Una storia, quella del mondo, che è anche quella di tutti noi, che fatichiamo ogni giorno per andare avanti anche quando la strada è in salita, trovando il modo di continuare a camminare. E di forti pendenze è stata la vita di Adrian. Rumeno, 34 anni, in Italia da quando ne aveva 15, Fartade oggi è un divulgatore scientifico ma, prima di poter svolgere il lavoro che sognava, ha dovuto superare una serie di ostacoli e pregiudizi. E oggi, tramite il suo canale YouTube, dice a tutti: «Ehi, si può fare!».

Adrian Fartade divulgatore scientifico
Ph. Matteo Foresti

Partiamo da un classico: qual è l’errore più clamoroso commesso in un film di fantascienza diventato cult?
«In Armageddon si vedono gli shuttle planare come se ci fosse aria intorno, anche se nello spazio non c’è, ragione per cui non possono esistere nemmeno le fiamme che si vedono sugli asteroidi. In più nel film si dice che l’asteroide è grande quanto il Texas – ovvero oltre mille chilometri, che corrispondono al diametro di un pianeta nano – e per contrastarlo provocano un buco di soli quattrocento metri. Inoltre nello spazio c’è il vuoto e all’interno degli asteroidi spesso ci sono vaste parti cave, per cui non è detto che far esplodere un asteroide di grosse dimensioni con una singola deflagrazione possa funzionare: servirebbe molta più energia di quella che si vede nel film. In generale, Armageddon è l’insieme di una serie di tanti errori che sono rimasti nella cultura popolare su come funziona lo spazio».

La fantasia dell’uomo nell’inventare storie, quando si è più avvicinata alla realtà e quando, invece, ha sbagliato clamorosamente?
«È molto interessante vedere come si immaginava il futuro in film e serie di fantascienza degli anni Sessanta, perché alcune cose sono diventate d’ispirazione per creare oggetti che esistono realmente.
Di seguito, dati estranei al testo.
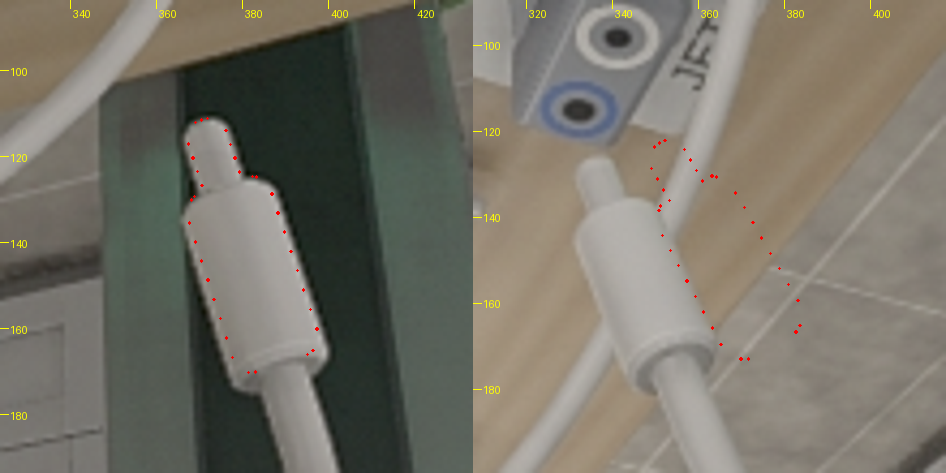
Tablet e smartphone con touchscreen si vedono in Star Trek, e i fantascientifici motori ionici delle navicelle all’epoca erano solo teorici, invece ora li utilizziamo: l’Agenzia Spaziale Europea ESA, per esempio, in collaborazione con l’Agenzia Spaziale Giapponese JAXA, che in questo momento è impegnata nella missione BepiColombo – così chiamata in onore di un astrofisico padovano – rappresenta le fondamenta del programma di esplorazione di Mercurio e utilizza quattro motori ionici. Il discorso opposto, invece, riguarda soprattutto le macchine volanti. Continuiamo a pensare che nel futuro arriveranno, ma il difetto maggiore di mezzi del genere siamo noi, perché richiederebbero un controllo molto maggiore rispetto a quello di navigare in due dimensioni: immaginiamo il traffico di Roma o Milano ma in tre dimensioni in volo… un disastro!». 

Siamo tutti astronauti

A che età ti è venuto il primo sussulto, magari vedendo un astronauta? Chi ti ha ispirato? Come ti è scattata la curiosità?
«Alle elementari, quando per la prima volta ho sentito dire che la Terra è un pianeta facente parte del Sistema solare che orbita intorno al Sole. In quel momento ho capito di essere un astronauta, un esploratore di un pianeta, e ho provato un grande senso di concretezza per quello che avevo tra le mani: ogni volta che afferravo una roccia pensavo che i minerali che conteneva si erano formati nell’arco di milioni di anni sulla Terra. Per me che ero bambino, si trattava di un modo tangibile di considerare l’esplorazione di un pianeta. A questa scoperta si è unita la mia passione per Jack London e i suoi romanzi, ed ecco perché è cresciuta spontaneamente in me la voglia di condividere il senso di avventura che sperimentavo anche attraverso il teatro».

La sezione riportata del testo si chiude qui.